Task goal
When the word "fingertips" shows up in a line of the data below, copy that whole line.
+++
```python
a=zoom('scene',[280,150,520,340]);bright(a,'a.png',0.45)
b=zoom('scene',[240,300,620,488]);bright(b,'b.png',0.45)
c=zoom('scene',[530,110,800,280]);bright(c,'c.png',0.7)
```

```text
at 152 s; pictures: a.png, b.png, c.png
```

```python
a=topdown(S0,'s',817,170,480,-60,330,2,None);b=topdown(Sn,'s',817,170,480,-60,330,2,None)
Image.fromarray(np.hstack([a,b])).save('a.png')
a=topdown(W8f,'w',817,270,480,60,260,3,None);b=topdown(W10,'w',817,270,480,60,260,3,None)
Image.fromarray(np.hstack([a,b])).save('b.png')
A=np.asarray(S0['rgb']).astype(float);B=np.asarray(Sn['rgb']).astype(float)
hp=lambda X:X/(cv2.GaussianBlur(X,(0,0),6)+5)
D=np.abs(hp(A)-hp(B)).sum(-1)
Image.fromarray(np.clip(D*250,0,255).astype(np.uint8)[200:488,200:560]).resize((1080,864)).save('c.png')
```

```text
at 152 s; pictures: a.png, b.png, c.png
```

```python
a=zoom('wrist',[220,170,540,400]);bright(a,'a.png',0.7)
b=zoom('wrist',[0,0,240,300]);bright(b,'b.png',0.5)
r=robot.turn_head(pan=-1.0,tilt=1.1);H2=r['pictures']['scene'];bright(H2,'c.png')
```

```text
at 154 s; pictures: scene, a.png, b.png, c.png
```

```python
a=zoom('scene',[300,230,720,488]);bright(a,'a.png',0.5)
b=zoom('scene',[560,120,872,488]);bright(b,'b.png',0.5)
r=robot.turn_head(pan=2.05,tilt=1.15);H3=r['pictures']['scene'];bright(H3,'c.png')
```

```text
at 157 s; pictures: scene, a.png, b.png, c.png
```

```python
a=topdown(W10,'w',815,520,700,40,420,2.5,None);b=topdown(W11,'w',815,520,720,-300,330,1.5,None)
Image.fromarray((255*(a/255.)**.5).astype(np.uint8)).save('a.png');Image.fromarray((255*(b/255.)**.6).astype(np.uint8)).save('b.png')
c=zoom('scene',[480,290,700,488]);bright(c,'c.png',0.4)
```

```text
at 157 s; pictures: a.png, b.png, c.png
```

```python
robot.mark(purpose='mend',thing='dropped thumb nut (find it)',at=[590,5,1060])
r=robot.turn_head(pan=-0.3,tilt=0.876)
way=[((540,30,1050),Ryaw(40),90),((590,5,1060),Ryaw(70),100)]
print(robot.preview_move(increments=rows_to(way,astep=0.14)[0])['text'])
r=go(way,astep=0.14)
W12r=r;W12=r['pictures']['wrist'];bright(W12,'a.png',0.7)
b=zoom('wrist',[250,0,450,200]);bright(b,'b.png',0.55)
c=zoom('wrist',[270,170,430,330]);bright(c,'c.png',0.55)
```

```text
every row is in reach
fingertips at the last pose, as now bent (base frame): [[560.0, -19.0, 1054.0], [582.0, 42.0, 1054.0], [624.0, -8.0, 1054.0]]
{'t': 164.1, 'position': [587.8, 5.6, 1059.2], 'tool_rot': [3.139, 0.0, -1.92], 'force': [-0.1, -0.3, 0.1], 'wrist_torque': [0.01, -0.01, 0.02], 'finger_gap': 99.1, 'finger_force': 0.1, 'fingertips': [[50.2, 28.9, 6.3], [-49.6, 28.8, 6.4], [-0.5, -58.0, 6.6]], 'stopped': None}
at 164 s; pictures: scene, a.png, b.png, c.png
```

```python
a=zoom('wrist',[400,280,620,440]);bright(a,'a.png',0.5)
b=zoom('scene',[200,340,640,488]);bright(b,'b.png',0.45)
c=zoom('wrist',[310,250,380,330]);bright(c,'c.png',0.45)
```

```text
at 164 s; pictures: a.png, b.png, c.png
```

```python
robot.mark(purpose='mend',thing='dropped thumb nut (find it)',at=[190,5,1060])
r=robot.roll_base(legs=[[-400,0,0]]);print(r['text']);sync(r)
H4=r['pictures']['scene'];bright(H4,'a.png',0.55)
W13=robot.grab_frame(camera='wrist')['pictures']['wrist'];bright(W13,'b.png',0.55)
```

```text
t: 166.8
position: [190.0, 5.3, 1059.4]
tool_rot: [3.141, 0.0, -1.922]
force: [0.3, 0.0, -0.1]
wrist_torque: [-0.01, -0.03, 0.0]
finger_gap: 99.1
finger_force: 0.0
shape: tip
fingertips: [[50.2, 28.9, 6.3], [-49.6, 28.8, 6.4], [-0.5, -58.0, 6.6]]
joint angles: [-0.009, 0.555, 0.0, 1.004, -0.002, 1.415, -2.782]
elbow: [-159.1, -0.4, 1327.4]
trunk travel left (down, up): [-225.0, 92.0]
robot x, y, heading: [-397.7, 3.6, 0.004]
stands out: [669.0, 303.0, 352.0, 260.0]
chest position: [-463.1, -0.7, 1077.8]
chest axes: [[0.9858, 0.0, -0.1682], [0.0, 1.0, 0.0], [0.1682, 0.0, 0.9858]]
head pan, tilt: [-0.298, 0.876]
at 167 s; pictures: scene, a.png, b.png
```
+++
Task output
fingertips at the last pose, as now bent (base frame): [[560.0, -19.0, 1054.0], [582.0, 42.0, 1054.0], [624.0, -8.0, 1054.0]]
{'t': 164.1, 'position': [587.8, 5.6, 1059.2], 'tool_rot': [3.139, 0.0, -1.92], 'force': [-0.1, -0.3, 0.1], 'wrist_torque': [0.01, -0.01, 0.02], 'finger_gap': 99.1, 'finger_force': 0.1, 'fingertips': [[50.2, 28.9, 6.3], [-49.6, 28.8, 6.4], [-0.5, -58.0, 6.6]], 'stopped': None}
fingertips: [[50.2, 28.9, 6.3], [-49.6, 28.8, 6.4], [-0.5, -58.0, 6.6]]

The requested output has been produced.